Review

Inhalt:

Ein sexgeiler Serienkiller hält die Stadt in Atem. Zwei durchgeknallte Brutalo-Cops können den Bastard zur Strecke bringen. Doch die Ruhe hält nicht lange. Eine irre Satanssekte begeht einen rituellen Babymord um den Toten wiederzuerwecken. Prompt kehrt dieser als irrer Killer-Zombie zurück und mit seinem Riesendödel begattet er alles, was nicht bei drei auf den Bäumen ist.

Kommentar:
Amateur-Splatter-Zombie-Gore-Sexploitation-Augenkrebs-Schmarren. So kann man wohl zusammenfassen, was Todd Tjersland und Matt Jaissle da anno 1997 liebevoll aus dem Hut gezaubert haben. ‚The Necro Files‘ ist nicht die erste Zusammenarbeit der beiden. Vormals haben sie bereits mit den Underground-Streifen ‚Back from hell‘ und ‚Dead City‘ (Amateur-)Filmerfahrung gesammelt.
 Im Vergleich zu diesen Vorgängern packt ‚The necro files‘ eine ordentliche Schippe drauf und profitiert eindeutig vom Charme seiner Amateurhaftigkeit und, mehr noch, von der Freiheit, im Amateurbereich alles machen zu können ohne Auflagen erfüllen zu müssen. So zeigt uns ‚The Necro Files‘ eine Mischung aus derbem Trash, wildem Trash und total durchgeknalltem Trash.
 Es geht um einen Zombie und seinen Riesenschwanz, um Vergewaltigung und Verstümmelung, um Ausweidung und noch mehr Vergewaltigung. Nebenbei geben sich bekloppte Satanisten, fliegende Zombiebabypuppen, aufblasbare Sexpuppen und drogensüchtige Großstadt-Cops mit Fäkal-Tourette die Ehre. All das ist so überdimensional überstilisiert, dass man den durchgeknallten Wahnsinnstrip fast schon als Comedy bezeichnen kann.
 Waschechter Trash ist der Amateurstreifen auf jeden Fall, gleichwohl zeigt er sich durch stilisierte Polizeigewalt, einen Baby(puppen)mord und die Unmengen an sexueller Gewalt als Konvolut der Tabus. Nicht zuletzt dadurch hat er in Fankreisen regelrechten Kultstatus erlangt.

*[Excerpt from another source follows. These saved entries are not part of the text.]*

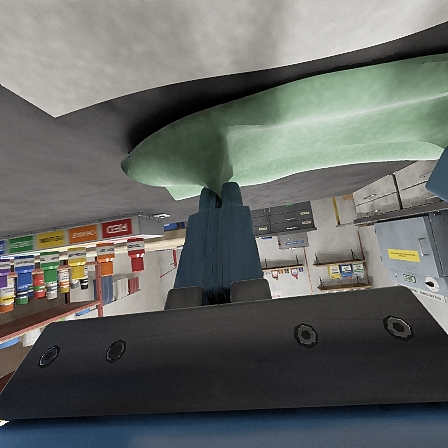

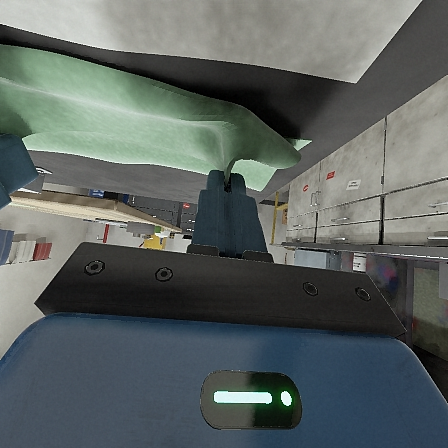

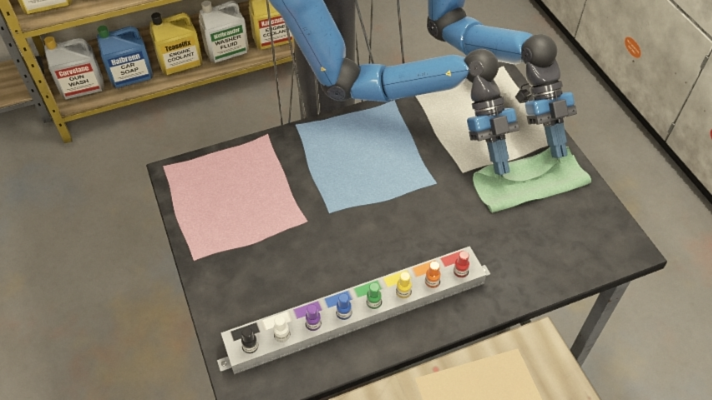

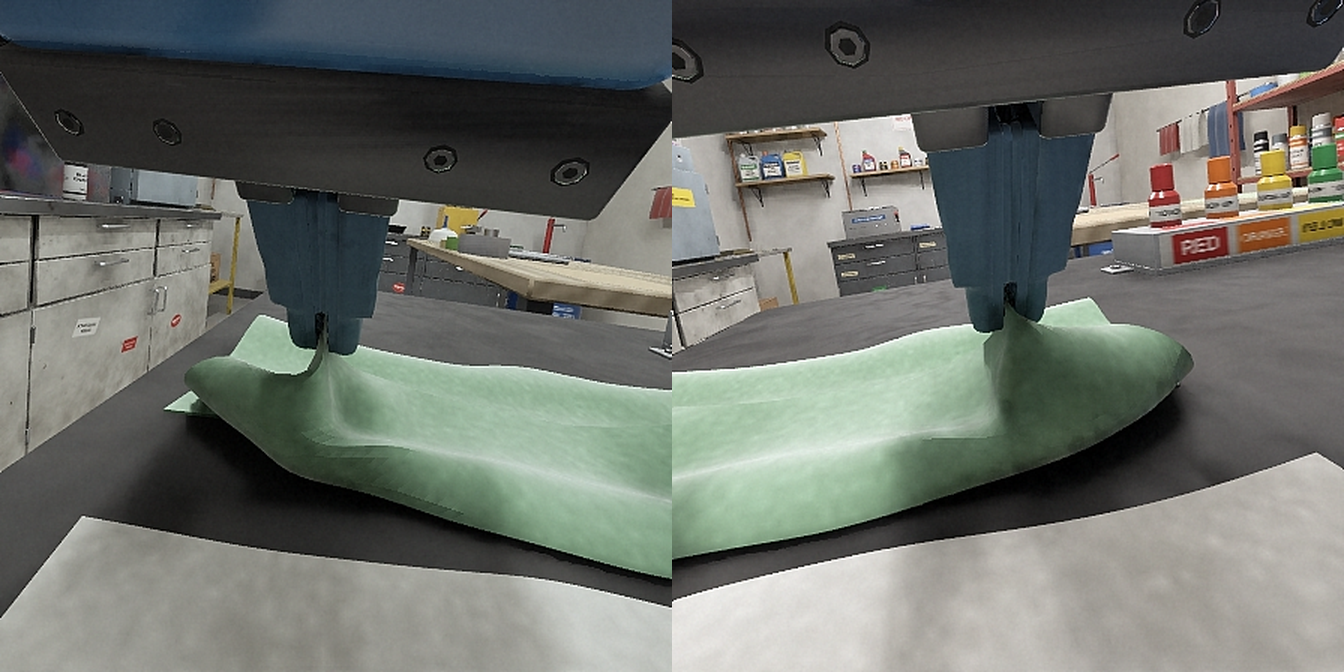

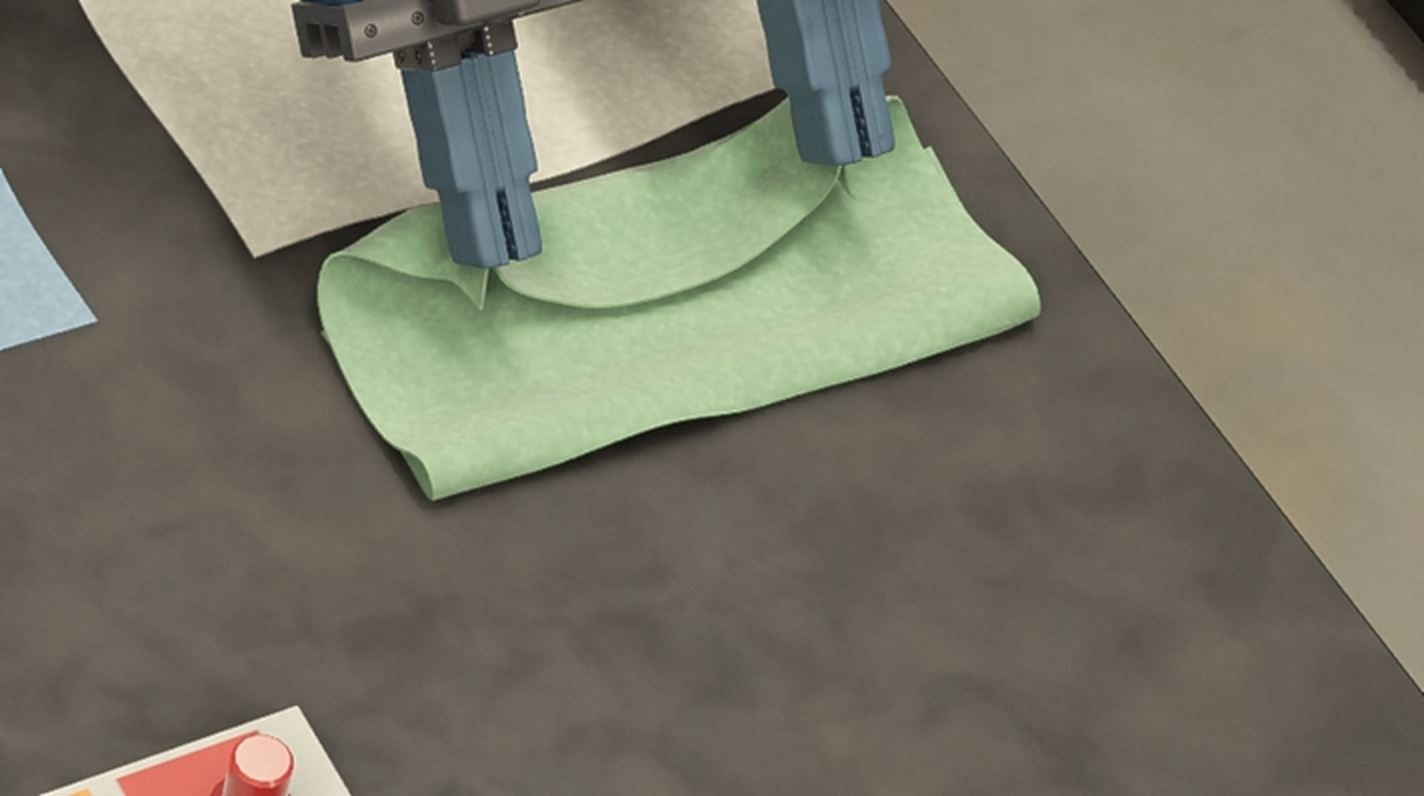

Kein Wunder, dank seines sexgeilen Superzombies mit XXL-Dödel hat das Machwerk einen ganz eigenen Charme. Die krude Machart erinnert an Peter Jacksons Erstling und die guten alten Amateur-Streifen von Andreas Schnaas, Heiko Fipper oder Olaf Ittenbach. Mit dem Zombaby findet sich ein Verweis zu Peter Jacksons 'Braindead' und noch nostalgischer wird es, wenn unser Sex-Zombie verliebt über beide Ohren mit seiner aufblasbaren Sexpuppe über die Felder tanzt wie einst Leatherface mit seiner Kettensäge in den Sonnenuntergang. Zum weinen schön. 
 Trotzdem darf man es mit Moral und Ethik nicht so genau nehmen und dem Feindbild in der Geschlechterdebatte sollte man auch nicht zu konservativ gegenüberstehen. Außerdem darf man keine inhaltliche Tiefe, keine ausgebildeten Schauspieler und keine cleveren Dialoge erwarten. Sind all diese Voraussetzungen aber erfüllt, eröffnet sich hier ein kurzweiliges und herrlich bescheuertes Gore-Trash-Fest.

Fazit:
Durchgeknallte Amateur-Trashgranate für Freigeister und Freunde des ganz schlechten Geschmacks.